La Coalition nationale pour une pêche durable (CONAPED) revient à la charge sur le dossier du dégel des licences de pêche démersale côtière. Réunis ce lundi 7 septembre 2026 à la Maison du pêcheur à Ouakam, les 15 organisations professionnelles de la pêche artisanale et industrielle demandent le retrait définitif de l’arrêté pris le 30 avril 2026 par l’ancienne ministre des Pêches, docteure Fatou Diouf et alertent sur les conséquences pour des ressources déjà sous pression.
Dans une déclaration, les acteurs de la (CONAPED) ont également réaffirmé leur opposition à toute mesure susceptible de compromettre la durabilité des ressources halieutiques.
Pour le chargé de la communication de la CONAPED, Mohamed Sylla, cet acte administratif, qui constitue une menace pour la préservation des ressources halieutiques, va à l’encontre des efforts pour une pêche durable.

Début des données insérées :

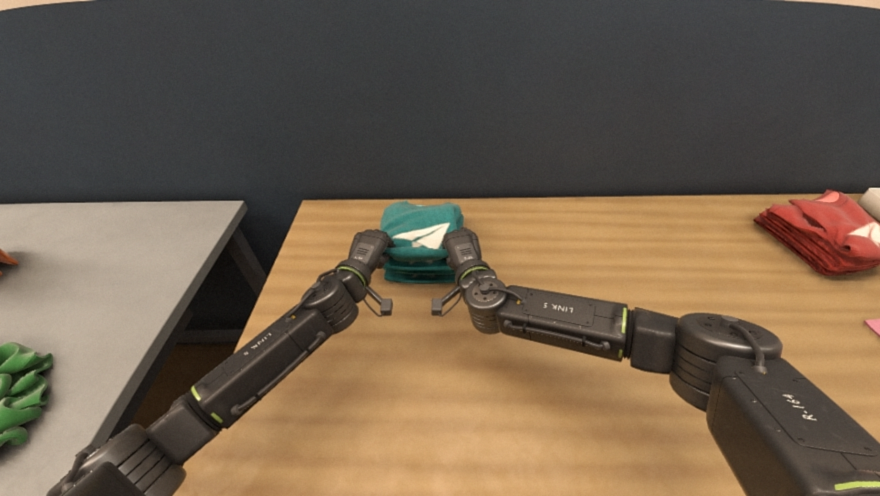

« Nous prévenons les autorités sur tout acte qui peut déranger ou porter atteinte à la durabilité des ressources. Le démersal côtier est une espèce surexploitée », a-t-il déclaré, rappelant la position de la coalition. « Nous luttons pour une pêche durable, gérée de manière transparente et inclusive au bénéfice des populations sénégalaises ».
Il a toutefois salué l’initiative du Premier ministre, Al Aminou Lo, qui avait réuni les différentes parties prenantes à la primature pour échanger sur le dossier. «À l’issue de cette rencontre, il avait été décidé de surseoir à l’application de l’arrêté », a-t-il rappelé.

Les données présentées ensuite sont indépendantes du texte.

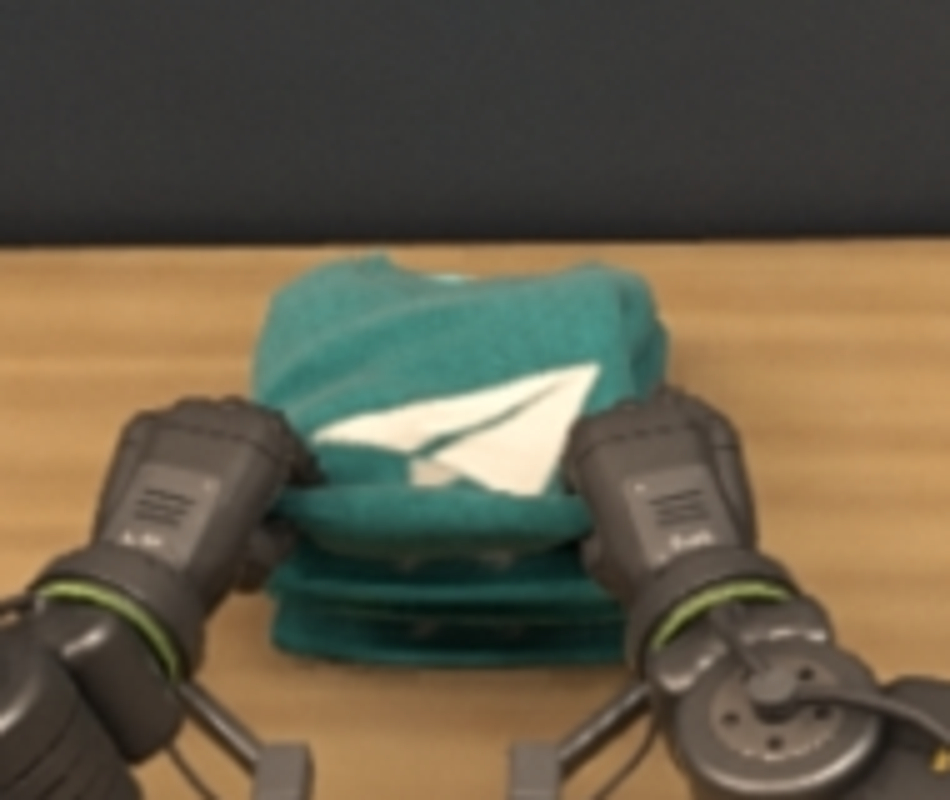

Mais pour les professionnels de la pêche, le problème juridique et administratif demeure entier. Pour le secrétaire général du Groupement des armateurs et industriels de la pêche au Sénégal (GAIPES) et membre de la CONAPED, Alassane Dieng, le fait de surseoir à l’application du texte ne signifie pas que celui-ci a disparu de l’ordonnancement administratif. « Un acte administratif reste un acte administratif tant qu’il n’y a pas un autre acte qui vient le retirer ou l’abroger », a-t-il insisté.

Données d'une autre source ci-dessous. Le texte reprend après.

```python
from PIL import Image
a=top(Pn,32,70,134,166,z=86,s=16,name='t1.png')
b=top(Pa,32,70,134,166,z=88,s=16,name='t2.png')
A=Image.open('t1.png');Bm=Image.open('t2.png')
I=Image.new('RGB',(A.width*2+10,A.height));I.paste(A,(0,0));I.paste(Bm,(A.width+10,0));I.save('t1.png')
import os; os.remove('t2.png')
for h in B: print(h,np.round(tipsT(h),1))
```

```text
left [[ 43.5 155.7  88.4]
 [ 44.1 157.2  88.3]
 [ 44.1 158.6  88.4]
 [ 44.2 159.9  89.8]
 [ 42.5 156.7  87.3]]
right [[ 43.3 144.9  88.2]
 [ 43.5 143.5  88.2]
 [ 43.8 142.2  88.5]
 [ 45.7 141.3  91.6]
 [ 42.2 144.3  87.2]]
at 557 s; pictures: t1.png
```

Selon lui, les conditions dans lesquelles le dégel a été décidé, notamment le manque de transparence, de concertation et d’arguments infondés posent problème. « Les membres de la CONAPED s’étaient insurgés à l’époque contre cette décision. C’est pourquoi nous alertons sur le risque de réactivation de cet arrêté », a-t-il expliqué, rappelant que le dégel des licences démersales côtières date de 2006, soit 20 ans de suspension.
La coalition demande donc aux autorités de procéder à l’abrogation formelle de l’arrêté du 30 avril 2026 pour garantir une gestion durable des pêches. « Nous sollicitons vraiment les autorités pour retirer cet acte, par exemple à travers l’élaboration d’un autre arrêté qui viendrait abroger celui du 30 avril 2026 », a plaidé Alassane Dieng.
La CONAPED dit rester mobilisée et suivre de près les prochaines décisions du gouvernement sur la gestion des ressources halieutiques. Elle invite ainsi l’État à prendre les mesures nécessaires pour éviter toute décision susceptible de compromettre la durabilité des pêches à l’horizon 2030.